Russia is considering paying Eurobond holders by applying the mechanism it is using to process payments for its gas in roubles, the Kremlin and the finance minister said, as the country makes another bid to avert a historic debt default.

Washington is ramping up pressure on Russia following the military intervention in Ukraine, and last week pushed Moscow closer to default by not extending a licence that had allowed U.S. creditors to receive Russian debt payments.

Foreign Eurobond holders are now awaiting two coupon payments, in dollars and euros, which fell due last week but carry a 30-day grace period.

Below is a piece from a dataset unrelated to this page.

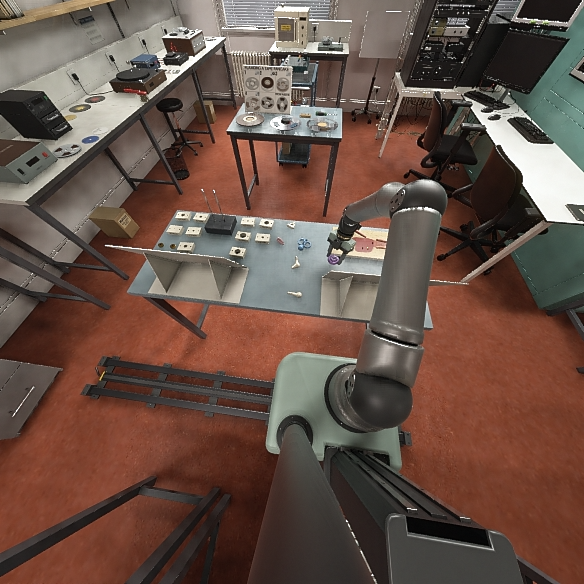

Russia says it has cash and is willing to pay, refusing any talk of default. Finance Minister Anton Siluanov said on Monday that Moscow will continue to service its external debts in roubles.

But for foreign Eurobond holders to receive payments in foreign currencies as per Russia’s obligations, they would have to open rouble and hard currency accounts at a Russian bank, he told Vedomosti newspaper.

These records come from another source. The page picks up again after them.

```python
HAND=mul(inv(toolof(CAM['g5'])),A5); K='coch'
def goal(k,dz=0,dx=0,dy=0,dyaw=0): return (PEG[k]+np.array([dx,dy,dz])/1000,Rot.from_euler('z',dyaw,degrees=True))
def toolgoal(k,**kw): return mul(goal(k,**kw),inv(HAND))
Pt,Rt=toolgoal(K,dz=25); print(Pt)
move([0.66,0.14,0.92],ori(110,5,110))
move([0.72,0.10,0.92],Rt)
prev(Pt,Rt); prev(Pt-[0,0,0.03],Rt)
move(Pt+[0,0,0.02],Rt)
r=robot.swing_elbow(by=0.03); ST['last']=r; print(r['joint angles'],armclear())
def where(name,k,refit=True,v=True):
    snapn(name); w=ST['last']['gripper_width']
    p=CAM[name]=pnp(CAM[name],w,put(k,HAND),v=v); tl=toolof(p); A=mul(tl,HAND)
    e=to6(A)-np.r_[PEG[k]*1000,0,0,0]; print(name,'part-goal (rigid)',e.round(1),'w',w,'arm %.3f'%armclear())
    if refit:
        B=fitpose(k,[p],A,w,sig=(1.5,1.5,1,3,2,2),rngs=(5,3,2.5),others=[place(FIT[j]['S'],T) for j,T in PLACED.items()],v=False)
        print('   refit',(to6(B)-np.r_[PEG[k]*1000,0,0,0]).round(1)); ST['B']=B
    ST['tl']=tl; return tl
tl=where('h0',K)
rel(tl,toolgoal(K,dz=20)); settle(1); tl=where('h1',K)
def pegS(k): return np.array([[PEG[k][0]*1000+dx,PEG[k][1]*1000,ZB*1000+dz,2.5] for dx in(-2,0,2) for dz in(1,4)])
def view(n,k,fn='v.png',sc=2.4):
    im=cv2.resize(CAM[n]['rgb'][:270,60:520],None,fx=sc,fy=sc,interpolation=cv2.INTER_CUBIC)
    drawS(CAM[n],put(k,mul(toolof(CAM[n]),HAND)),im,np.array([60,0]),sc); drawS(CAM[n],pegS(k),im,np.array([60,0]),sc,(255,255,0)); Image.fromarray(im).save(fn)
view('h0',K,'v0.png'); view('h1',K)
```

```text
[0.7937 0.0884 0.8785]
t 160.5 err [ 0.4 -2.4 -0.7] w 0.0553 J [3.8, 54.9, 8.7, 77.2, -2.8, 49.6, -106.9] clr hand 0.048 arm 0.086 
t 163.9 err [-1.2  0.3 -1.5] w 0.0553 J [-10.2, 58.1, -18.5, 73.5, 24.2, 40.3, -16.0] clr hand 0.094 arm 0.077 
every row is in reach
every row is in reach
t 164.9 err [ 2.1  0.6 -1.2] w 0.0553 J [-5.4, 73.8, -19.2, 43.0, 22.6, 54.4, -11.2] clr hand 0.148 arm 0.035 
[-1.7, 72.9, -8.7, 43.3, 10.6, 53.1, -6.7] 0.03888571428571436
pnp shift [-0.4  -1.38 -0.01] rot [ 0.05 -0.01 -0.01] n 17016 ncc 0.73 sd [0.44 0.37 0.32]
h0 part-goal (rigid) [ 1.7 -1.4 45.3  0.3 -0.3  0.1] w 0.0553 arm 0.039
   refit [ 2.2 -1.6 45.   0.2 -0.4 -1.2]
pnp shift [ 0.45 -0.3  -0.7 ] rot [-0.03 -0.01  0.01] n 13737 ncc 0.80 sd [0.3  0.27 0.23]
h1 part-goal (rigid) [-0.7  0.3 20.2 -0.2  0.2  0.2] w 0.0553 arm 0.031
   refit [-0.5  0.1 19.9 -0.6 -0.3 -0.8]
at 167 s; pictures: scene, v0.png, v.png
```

“As happens with paying for gas in roubles: we are credited with foreign currency, here it is exchanged for roubles on behalf of (the gas buyer), and this is how the payment takes place,” he said.

“The Eurobond settlement mechanism will operate in the same manner, only in the other direction.”

This system would allow Russia to bypass the Western payment infrastructure via Russia’s National Settlement Depository (NSD), Siluanov told Vedomosti.

Unlike many Russian financial institutions, the NSD is not under Western sanctions. There will be no limit on rouble conversion into other currencies and the scheme will be reviewed by the government soon, he said.

In a conference call with reporters, Kremlin spokesman Dmitry Peskov endorsed Siluanov’s plan but said the finance ministry will consult with bondholders before introducing it.

“There is money, there is a willingness to pay, be that in roubles or under a scheme most convenient for the bondholders. Everything will depend on those contacts,” Peskov said.

The finance ministry did not reply to a Reuters request for comment. A financial market source said Russia plans to present the scheme to investors before its next payments, on two bonds, fall due on June 23.


Russia has around $40 billion of international bonds outstanding, on which just under $2 billion of payments are due before year-end.

The debt includes legacy bonds which are settled offshore in the usual manner as well as bonds issued after 2014 which are settled at the NSD and have alternative hard-currency payment provisions. Finally, debt sold after 2018 also settles at the NSD but can be paid in roubles.

Zia Ullah, partner and head of corporate crime and investigations at law firm Eversheds Sutherland, said while U.S. funds are now barred from receiving Russian bond payments, those in the European Union can still do so, “unless a bank subject to asset freezes is involved in the payments chain”.

Some European energy companies have opened rouble accounts at Russia’s Gazprombank, after the Kremlin demanded “unfriendly” countries pay for gas in roubles or be cut off. Buyers must deposit euros or dollars into an account at a Russian bank, which converts the cash into roubles.

The financial market source said it had not been decided which bank would be used for Eurobond payments.

Ullah said Russia would not be able to make payments in dollars as U.S. banks are restricted from clearing such deals.

“Anything dollar-denominated would have to be paid in a different currency … As long as you were comfortable accepting non-dollar payments, there is nothing to prevent it,” he added.

But with U.S. investors unable to use the scheme, it is unlikely Russia can head off default.

“It’s feasible from the legal point of view as a way to get money to bondholders, but not as a way to avoid an event of default … under their original documents, certainly not on every bond,” a Europe-based investor said.

Many European funds may also shun the scheme given the stigma of dealing with the Russian state. Others, however, are waiting for more clarity.

“We need to see the scheme they’ll offer in detail, so we can analyse whether this is compliant with … sanctions,” a UK-based bondholder said.